Asbestos has been well documented to be a carcinogen and co-carcinogen associated with the induction of mesothelioma, lung cancers and other benign lung diseases [1, 2]. 'Asbestos' is a generic term for a group of six naturally occurring fibrous silicate minerals. It is grouped into two major classes: Serpentine, which contains a magnesium silicate called chrysotile and Amphibole, which includes crocidolite, amosite, anthophyllite, actinolite and tremolite . Asbestos has been used in more than 3,000 products because of its high tensile strength, relative resistance to acid and temperature, varying textures and degrees of flexibility. It does not evaporate, dissolve, burn, or undergo significant reactions with other chemicals, which make asbestos non-biodegradable and environmentally cumulative. Over 95% of the total commercial asbestos use all over the world is chrysotile asbestos . Chrysotile has the morphology of being curly and pliable . Size, geometry, chemical composition and surface charge of various asbestos types play an important role in interactions with cells that lead to cell injury and disease [6, 7]. Respiratory impairment, bronchial asthma, chronic bronchitis was noticed in asbestos cement factory workers . However, in the case of chrysotile asbestos, its positive surface charge is more important than its morphology in rendering a toxic and lytic potential . The iron content in chrysotile, primarily present as a surface contaminant  is low (~1–6%), but has to be considered in its toxicity.

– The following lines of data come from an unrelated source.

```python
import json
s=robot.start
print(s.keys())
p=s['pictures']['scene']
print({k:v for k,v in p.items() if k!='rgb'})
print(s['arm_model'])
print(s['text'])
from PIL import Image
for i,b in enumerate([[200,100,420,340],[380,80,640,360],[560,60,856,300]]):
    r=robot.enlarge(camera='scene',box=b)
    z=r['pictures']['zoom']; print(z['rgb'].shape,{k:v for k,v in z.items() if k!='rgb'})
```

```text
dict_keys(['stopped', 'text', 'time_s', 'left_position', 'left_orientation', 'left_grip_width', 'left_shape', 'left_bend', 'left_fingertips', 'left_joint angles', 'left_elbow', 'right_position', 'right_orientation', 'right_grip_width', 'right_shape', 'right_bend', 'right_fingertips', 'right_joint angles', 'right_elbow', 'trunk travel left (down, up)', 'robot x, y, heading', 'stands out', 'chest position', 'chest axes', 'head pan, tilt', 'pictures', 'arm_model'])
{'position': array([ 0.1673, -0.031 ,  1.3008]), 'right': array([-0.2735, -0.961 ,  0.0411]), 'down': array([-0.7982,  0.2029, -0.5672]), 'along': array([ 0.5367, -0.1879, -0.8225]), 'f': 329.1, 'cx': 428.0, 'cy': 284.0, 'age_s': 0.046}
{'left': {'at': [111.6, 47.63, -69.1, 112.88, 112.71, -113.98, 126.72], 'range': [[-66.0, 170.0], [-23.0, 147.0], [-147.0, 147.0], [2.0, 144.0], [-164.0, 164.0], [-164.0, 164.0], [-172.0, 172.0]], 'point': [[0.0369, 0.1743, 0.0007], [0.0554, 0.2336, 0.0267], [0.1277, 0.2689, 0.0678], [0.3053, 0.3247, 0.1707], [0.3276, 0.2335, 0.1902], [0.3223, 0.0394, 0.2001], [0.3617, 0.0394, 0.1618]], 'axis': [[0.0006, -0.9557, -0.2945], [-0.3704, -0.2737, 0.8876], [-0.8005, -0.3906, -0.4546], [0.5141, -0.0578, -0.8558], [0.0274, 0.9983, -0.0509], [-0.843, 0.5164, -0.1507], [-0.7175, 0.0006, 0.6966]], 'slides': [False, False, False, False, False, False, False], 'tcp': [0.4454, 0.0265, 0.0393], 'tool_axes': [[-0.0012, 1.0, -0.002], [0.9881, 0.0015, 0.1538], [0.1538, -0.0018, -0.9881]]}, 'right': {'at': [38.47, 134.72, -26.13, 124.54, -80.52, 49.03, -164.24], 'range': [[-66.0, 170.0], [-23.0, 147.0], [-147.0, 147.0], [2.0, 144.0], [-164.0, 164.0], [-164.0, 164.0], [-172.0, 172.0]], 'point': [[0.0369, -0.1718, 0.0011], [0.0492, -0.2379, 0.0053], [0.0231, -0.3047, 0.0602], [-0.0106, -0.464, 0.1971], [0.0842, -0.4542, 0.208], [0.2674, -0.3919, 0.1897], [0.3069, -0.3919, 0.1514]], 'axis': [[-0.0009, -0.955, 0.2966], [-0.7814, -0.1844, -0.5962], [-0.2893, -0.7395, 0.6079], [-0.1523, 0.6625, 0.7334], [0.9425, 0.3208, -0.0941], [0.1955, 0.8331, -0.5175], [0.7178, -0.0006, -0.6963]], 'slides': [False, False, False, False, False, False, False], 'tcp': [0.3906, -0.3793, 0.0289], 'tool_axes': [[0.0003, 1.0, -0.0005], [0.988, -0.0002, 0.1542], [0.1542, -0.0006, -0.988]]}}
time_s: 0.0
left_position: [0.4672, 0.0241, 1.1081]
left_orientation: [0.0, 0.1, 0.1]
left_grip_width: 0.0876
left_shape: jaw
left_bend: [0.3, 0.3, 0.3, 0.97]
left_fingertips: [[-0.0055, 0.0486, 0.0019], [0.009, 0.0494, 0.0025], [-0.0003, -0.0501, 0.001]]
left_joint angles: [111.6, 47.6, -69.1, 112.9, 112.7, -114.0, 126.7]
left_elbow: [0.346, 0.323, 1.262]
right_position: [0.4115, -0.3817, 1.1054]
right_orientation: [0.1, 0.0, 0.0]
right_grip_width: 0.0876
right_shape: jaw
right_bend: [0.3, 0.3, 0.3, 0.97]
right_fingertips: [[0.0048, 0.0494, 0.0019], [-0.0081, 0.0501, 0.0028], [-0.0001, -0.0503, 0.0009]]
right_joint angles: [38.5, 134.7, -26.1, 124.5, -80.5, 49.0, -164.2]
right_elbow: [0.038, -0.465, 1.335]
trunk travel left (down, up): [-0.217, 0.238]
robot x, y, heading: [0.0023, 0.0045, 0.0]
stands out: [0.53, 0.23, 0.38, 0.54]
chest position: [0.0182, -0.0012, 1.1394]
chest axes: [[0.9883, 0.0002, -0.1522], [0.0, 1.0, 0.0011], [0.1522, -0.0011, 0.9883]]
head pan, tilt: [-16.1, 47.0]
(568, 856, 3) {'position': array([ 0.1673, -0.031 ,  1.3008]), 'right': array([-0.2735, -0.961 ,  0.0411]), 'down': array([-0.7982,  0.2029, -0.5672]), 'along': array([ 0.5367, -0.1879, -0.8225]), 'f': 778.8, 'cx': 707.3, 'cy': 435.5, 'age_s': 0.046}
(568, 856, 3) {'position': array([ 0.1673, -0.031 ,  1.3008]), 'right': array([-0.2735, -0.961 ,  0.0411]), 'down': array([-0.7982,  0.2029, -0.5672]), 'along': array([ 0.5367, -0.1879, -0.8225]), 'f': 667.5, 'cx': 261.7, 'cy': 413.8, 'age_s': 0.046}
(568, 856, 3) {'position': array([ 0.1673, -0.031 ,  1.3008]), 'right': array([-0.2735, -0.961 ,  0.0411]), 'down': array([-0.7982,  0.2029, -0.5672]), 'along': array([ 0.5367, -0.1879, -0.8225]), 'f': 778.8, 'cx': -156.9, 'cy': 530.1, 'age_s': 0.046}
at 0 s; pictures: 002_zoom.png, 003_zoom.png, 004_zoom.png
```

Asbestos fibres in the environment can result from mining, milling and weathering of asbestos-bearing rocks, and from the manufacture, wear, and disposal of asbestos-containing products . Because of the widespread use of asbestos, its fibres are ubiquitous in the environment. Indoor air can become contaminated with fibres released from building materials, especially if they are damaged or crumbling. Common sources of asbestos in homes are ceilings, pipe insulation, boiler coverings, wallboard, floor, ceiling tiles, sheets, pipes and jointings, etc. Asbestos-cement products, e.g. roof tiles, contain as much as 11–12% of chrysotile asbestos. As a result of continuing exposure to the weather and to acid rain, the surface of asbestos-cement products becomes corroded and weathered. Cement particles, asbestos fibres and agglomerates of particles and fibres are therefore released from the surface and may be dispersed in air and water in large amounts .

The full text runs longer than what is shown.